Ceuta y la clase obrera: la fractura que nadie quiere ver
Un trabajador de a pie escribe que no tiene patria y que Ceuta no es su problema. Otro le responde que la clase obrera lo único que tiene es el Estado y su territorio. La discusión, que ha reunido más de un centenar de intervenciones en apenas 24 horas, revela una fractura profunda en la base social del país: ¿debe el trabajador defender las fronteras de un Estado al que considera enemigo?
La patria como propiedad de las élites
Hay quien sostiene que la patria es un concepto secuestrado por las oligarquías. Se argumenta que durante décadas los beneficios del país han ido a parar a las élites y sus redes clientelares, mientras el trabajador soportaba jornadas partidas, salarios de hambre y encargados psicópatas. Desde esta óptica, la clase obrera no tiene nada que defender: el Estado es un instrumento de explotación que la utiliza como carne de cañón. La conclusión es radical: si lucho, será por mi supervivencia, no por un Estado que me considera un esclavo.

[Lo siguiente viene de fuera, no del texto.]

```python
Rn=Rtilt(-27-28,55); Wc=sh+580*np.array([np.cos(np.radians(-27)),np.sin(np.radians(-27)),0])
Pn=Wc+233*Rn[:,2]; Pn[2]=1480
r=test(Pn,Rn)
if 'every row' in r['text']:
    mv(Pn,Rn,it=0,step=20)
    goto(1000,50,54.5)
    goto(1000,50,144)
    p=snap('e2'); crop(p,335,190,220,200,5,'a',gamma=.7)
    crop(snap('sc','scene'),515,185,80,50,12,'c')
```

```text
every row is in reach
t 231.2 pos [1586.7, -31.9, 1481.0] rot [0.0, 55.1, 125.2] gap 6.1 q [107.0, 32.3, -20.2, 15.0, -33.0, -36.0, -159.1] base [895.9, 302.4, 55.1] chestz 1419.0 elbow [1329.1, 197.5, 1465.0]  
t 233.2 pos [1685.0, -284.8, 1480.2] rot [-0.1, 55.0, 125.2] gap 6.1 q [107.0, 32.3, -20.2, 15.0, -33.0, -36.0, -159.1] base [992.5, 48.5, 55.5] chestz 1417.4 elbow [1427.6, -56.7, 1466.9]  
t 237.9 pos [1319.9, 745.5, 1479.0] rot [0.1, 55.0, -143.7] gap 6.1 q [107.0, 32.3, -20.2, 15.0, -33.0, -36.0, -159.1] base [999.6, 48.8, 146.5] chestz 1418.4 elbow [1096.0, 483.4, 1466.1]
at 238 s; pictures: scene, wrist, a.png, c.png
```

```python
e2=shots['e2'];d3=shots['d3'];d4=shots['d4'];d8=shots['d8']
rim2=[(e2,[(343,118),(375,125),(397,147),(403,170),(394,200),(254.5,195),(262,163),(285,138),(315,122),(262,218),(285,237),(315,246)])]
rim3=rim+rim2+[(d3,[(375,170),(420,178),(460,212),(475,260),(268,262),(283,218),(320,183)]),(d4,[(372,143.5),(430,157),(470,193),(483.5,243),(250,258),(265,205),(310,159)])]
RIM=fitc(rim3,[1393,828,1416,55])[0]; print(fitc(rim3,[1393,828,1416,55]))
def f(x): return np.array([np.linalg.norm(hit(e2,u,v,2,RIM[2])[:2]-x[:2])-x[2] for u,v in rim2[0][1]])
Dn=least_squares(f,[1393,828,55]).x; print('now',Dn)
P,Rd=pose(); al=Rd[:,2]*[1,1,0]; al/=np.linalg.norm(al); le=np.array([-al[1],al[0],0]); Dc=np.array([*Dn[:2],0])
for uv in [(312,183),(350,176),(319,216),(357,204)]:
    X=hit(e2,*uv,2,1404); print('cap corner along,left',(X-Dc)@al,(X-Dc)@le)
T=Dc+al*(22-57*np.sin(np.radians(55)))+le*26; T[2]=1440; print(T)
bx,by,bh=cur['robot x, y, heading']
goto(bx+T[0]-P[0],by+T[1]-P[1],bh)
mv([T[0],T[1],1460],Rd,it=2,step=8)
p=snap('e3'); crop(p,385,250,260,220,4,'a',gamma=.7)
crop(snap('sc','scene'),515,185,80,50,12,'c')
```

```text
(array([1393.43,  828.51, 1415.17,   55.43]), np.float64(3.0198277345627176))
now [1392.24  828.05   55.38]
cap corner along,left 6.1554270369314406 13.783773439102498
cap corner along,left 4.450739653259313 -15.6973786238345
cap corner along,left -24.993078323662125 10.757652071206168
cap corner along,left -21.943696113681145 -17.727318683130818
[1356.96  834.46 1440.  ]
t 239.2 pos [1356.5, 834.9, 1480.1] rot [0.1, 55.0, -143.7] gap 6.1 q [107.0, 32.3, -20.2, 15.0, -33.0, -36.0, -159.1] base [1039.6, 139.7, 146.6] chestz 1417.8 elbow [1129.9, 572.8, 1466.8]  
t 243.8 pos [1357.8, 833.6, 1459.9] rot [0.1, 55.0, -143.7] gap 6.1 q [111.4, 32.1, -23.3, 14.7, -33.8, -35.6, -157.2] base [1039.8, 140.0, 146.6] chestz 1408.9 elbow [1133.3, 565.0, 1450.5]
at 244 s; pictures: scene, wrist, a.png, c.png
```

El factor migratorio y la competencia laboral
En el extremo opuesto, se argumenta que la clase obrera solo tiene el Estado y su territorio. Quienes defienden esta postura señalan que la inmigración masiva presiona los salarios y los servicios públicos, y que la competencia desleal de quienes trabajan sin condiciones laborales dignas perjudica directamente al trabajador español. Se menciona que la derecha y la patronal apuestan por la inmigración masiva como estrategia para abaratar la mano de obra, y que esto es un problema real para la clase obrera, no una invención.
La instrumentalización política del debate
Una tercera corriente sostiene que el debate sobre Ceuta es una cortina de humo. Se argumenta que mientras se discute la frontera, el territorio se lo están quedando fondos buitres y millonarios del centro y norte de Europa, y que la corrupción política sigue campando a sus anchas. La cita de Niemöller -«primero vinieron por los socialistas...»- se repite como advertencia: la indiferencia ante la pérdida de derechos conduce a la pérdida de todo. Pero también se responde que esa cita se usa para manipular a la clase obrera y hacerla defender a un Estado que la explota.
El dato que descoloca: el mismo trabajador que dice no tener patria reconoce que luchará por su supervivencia, pero no por un Estado al que considera corrupto. La pregunta queda abierta: ¿puede la clase obrera sobrevivir sin patria?